Capitol dome at sunset.

The bills that did not advance:

  • HB 2275 : The bill would have paved the way to creating a state wildfire prevention council to address wildfire concerns near utility rights-of-way and fund to compensate property owners for wildfire damage caused by the utility’s negligence.
  • HB 2170: The bill would have granted the state Department of Natural Resources permission to enter into contracts for payment for environmental service projects on all public lands, with contracts allowed to last for up to 125 years.
  • HB 2620: The bill would have repealed and restarted the recently adopted riparian buffer rules for non-fish-bearing streams and require the forest practices rule-making process to include science-based recommendations and economic considerations.
  • SB 5466: The bill would have created an electric transmission authority to ensure the reliability of the state’s power grid and increase access to affordable renewable energy. Looking through a forestry sector lens, the bill’s transmission buildout and vegetation management policy could have intersected directly with forest road access, culvert and water-quality liability questions, questions related to easement and condemnation, and ensuring a fair and accurate compensation framework that reflects both market land value and the long-term revenue of working forestlands.

While further deliberation on HB 2620 has concluded for at least this session, it was important that legislators were made aware just how far the recent Np rulemaking process strayed from the spirit and intent of the Forests & Fish Law. The Forest Practices Board’s (FPB) November 2025 decision to expand buffers on non-fish (Np) streams misapplied science and is expected to add costly and needless regulations while offering no consequential benefit toward salmon recovery.  As a last resort, forest landowners initiated a legal challenge to the new rule to restore balance and science-based policy making.

Bills still in play.

  • SB 5360: The environmental crimes bill is a holdover from the 2025 legislative session. The bill would make changes to the environmental crime framework, potentially affecting operational and compliance risk for landowners and forestry sector workers.
  • HB 2089: The bill would expand the financial institutions required to pay B&O tax on interest income and loans secured by first mortgages and trust deeds to help fund wildfire response, forest restoration and community resilience projects.
  • HB 2442: The bill would expand the use of local real estate excise tax (REET) revenue and authorize a 0.01% use tax to fund children and family services. Local fiscal tools can matter for forestry communities and the forestry sector since REET is a tax on the sale of land and standing trees.

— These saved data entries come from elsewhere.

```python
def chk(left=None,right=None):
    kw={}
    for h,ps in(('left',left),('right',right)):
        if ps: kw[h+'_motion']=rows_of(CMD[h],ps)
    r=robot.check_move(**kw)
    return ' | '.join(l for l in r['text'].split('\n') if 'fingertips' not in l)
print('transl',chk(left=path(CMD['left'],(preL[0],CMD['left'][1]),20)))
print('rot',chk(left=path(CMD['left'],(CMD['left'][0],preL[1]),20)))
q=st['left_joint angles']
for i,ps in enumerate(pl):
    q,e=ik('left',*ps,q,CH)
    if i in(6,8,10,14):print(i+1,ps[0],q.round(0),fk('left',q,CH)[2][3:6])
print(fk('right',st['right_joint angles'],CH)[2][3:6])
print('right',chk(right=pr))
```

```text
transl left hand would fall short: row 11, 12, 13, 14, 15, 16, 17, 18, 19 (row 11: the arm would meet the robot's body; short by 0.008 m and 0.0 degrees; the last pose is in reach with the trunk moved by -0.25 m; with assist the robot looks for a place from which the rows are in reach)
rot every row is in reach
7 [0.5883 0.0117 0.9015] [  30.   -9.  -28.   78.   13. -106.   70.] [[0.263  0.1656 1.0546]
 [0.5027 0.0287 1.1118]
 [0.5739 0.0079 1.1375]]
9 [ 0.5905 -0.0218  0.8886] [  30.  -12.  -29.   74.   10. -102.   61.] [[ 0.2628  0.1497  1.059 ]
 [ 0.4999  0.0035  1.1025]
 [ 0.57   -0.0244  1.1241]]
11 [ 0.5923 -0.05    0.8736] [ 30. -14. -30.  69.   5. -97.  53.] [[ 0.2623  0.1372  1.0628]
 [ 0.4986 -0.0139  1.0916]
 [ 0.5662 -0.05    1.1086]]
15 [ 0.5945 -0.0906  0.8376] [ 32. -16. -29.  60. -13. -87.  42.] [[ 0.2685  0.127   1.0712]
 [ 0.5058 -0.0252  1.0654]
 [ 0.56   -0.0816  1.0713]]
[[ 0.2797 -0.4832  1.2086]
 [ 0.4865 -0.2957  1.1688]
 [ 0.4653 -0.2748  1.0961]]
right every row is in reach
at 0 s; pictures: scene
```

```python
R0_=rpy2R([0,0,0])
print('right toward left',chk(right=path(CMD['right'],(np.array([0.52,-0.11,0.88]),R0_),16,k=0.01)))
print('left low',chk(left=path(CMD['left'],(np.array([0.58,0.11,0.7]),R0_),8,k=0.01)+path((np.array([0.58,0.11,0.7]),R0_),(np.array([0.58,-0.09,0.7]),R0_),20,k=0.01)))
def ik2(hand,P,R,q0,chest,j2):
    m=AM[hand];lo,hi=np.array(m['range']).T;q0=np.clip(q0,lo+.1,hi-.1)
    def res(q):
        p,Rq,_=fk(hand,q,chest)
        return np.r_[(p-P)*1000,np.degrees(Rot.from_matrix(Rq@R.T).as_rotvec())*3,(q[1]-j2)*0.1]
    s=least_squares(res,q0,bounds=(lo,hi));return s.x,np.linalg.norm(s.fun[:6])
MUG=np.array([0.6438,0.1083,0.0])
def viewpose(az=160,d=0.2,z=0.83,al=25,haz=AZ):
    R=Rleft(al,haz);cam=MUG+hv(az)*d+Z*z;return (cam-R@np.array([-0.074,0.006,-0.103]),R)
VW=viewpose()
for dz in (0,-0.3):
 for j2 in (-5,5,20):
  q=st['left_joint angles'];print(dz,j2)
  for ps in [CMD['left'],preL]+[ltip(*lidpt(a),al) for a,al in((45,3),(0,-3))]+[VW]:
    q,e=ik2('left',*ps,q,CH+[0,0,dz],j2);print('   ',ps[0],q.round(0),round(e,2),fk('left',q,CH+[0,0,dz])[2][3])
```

And amid the policy talk is the lingering question of how lawmakers will close the $2.3 billion deficit in the current two-year budget, and whether it will include a major tax restructuring. This is the second consecutive year of budget shortfalls. Lawmakers have warned that significant program cuts and budgetary tightening will be necessary to close the gap, but a high-profile proposal referred to as the “Millionaires Tax” is on the table and could very well be Washington state’s first income tax. The proposal, SB 6346, would enact a 9.9% tax on income exceeding $1 million starting in 2028.

If one were to characterize this year’s Legislature in running terms: This session is a sprint and forestry is a marathon. As lawmakers race toward March 12 and grapple with the budgetary gap, WFPA will continue to advocate for science-based policy, practical rules that protect forests and fish alike, and legislation that helps

ensure working forests remain working.